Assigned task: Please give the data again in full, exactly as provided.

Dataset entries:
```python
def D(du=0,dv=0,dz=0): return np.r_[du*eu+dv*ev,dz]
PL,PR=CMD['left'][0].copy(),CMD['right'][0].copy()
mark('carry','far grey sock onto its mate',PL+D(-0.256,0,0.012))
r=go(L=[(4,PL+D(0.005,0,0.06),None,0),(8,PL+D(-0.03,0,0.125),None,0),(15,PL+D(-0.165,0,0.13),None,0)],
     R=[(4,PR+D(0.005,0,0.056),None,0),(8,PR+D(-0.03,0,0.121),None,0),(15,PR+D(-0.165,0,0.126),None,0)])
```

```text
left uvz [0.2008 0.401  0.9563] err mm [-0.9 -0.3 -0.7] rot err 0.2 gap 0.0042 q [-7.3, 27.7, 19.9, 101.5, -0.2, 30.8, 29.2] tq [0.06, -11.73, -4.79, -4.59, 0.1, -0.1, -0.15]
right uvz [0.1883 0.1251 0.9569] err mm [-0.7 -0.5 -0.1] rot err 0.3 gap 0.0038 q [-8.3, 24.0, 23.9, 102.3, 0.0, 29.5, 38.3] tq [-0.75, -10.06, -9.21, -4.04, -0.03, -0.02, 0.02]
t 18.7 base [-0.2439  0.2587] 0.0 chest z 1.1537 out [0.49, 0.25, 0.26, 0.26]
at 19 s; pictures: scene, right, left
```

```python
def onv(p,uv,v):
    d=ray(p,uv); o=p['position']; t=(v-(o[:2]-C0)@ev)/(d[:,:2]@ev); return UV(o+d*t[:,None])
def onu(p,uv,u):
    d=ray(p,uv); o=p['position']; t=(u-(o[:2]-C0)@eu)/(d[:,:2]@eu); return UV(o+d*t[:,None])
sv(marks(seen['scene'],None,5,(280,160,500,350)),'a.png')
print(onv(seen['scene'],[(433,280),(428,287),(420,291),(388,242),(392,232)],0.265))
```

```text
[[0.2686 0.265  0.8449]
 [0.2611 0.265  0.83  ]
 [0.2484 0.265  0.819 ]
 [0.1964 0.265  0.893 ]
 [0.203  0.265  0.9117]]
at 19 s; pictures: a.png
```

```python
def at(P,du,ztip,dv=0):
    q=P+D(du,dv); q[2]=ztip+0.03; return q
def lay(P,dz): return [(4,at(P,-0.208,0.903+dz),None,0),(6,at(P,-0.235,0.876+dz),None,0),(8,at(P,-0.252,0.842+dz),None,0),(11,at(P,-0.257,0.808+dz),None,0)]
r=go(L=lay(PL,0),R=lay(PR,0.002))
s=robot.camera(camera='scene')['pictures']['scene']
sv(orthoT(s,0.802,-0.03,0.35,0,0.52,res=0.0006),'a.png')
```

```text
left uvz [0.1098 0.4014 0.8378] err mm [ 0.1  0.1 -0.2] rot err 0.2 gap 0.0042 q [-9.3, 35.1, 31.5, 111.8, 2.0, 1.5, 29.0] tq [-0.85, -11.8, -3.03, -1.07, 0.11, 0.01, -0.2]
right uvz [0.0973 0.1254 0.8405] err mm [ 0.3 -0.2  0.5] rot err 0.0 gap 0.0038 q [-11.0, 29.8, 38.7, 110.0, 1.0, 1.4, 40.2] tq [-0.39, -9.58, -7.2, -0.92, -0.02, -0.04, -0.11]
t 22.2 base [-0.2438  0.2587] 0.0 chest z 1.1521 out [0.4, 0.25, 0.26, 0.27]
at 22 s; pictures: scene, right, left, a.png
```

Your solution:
```python
def D(du=0,dv=0,dz=0): return np.r_[du*eu+dv*ev,dz]
PL,PR=CMD['left'][0].copy(),CMD['right'][0].copy()
mark('carry','far grey sock onto its mate',PL+D(-0.256,0,0.012))
r=go(L=[(4,PL+D(0.005,0,0.06),None,0),(8,PL+D(-0.03,0,0.125),None,0),(15,PL+D(-0.165,0,0.13),None,0)],
     R=[(4,PR+D(0.005,0,0.056),None,0),(8,PR+D(-0.03,0,0.121),None,0),(15,PR+D(-0.165,0,0.126),None,0)])
```

```text
left uvz [0.2008 0.401  0.9563] err mm [-0.9 -0.3 -0.7] rot err 0.2 gap 0.0042 q [-7.3, 27.7, 19.9, 101.5, -0.2, 30.8, 29.2] tq [0.06, -11.73, -4.79, -4.59, 0.1, -0.1, -0.15]
right uvz [0.1883 0.1251 0.9569] err mm [-0.7 -0.5 -0.1] rot err 0.3 gap 0.0038 q [-8.3, 24.0, 23.9, 102.3, 0.0, 29.5, 38.3] tq [-0.75, -10.06, -9.21, -4.04, -0.03, -0.02, 0.02]
t 18.7 base [-0.2439  0.2587] 0.0 chest z 1.1537 out [0.49, 0.25, 0.26, 0.26]
at 19 s; pictures: scene, right, left
```

```python
def onv(p,uv,v):
    d=ray(p,uv); o=p['position']; t=(v-(o[:2]-C0)@ev)/(d[:,:2]@ev); return UV(o+d*t[:,None])
def onu(p,uv,u):
    d=ray(p,uv); o=p['position']; t=(u-(o[:2]-C0)@eu)/(d[:,:2]@eu); return UV(o+d*t[:,None])
sv(marks(seen['scene'],None,5,(280,160,500,350)),'a.png')
print(onv(seen['scene'],[(433,280),(428,287),(420,291),(388,242),(392,232)],0.265))
```

```text
[[0.2686 0.265  0.8449]
 [0.2611 0.265  0.83  ]
 [0.2484 0.265  0.819 ]
 [0.1964 0.265  0.893 ]
 [0.203  0.265  0.9117]]
at 19 s; pictures: a.png
```

```python
def at(P,du,ztip,dv=0):
    q=P+D(du,dv); q[2]=ztip+0.03; return q
def lay(P,dz): return [(4,at(P,-0.208,0.903+dz),None,0),(6,at(P,-0.235,0.876+dz),None,0),(8,at(P,-0.252,0.842+dz),None,0),(11,at(P,-0.257,0.808+dz),None,0)]
r=go(L=lay(PL,0),R=lay(PR,0.002))
s=robot.camera(camera='scene')['pictures']['scene']
sv(orthoT(s,0.802,-0.03,0.35,0,0.52,res=0.0006),'a.png')
```

```text
left uvz [0.1098 0.4014 0.8378] err mm [ 0.1  0.1 -0.2] rot err 0.2 gap 0.0042 q [-9.3, 35.1, 31.5, 111.8, 2.0, 1.5, 29.0] tq [-0.85, -11.8, -3.03, -1.07, 0.11, 0.01, -0.2]
right uvz [0.0973 0.1254 0.8405] err mm [ 0.3 -0.2  0.5] rot err 0.0 gap 0.0038 q [-11.0, 29.8, 38.7, 110.0, 1.0, 1.4, 40.2] tq [-0.39, -9.58, -7.2, -0.92, -0.02, -0.04, -0.11]
t 22.2 base [-0.2438  0.2587] 0.0 chest z 1.1521 out [0.4, 0.25, 0.26, 0.27]
at 22 s; pictures: scene, right, left, a.png
```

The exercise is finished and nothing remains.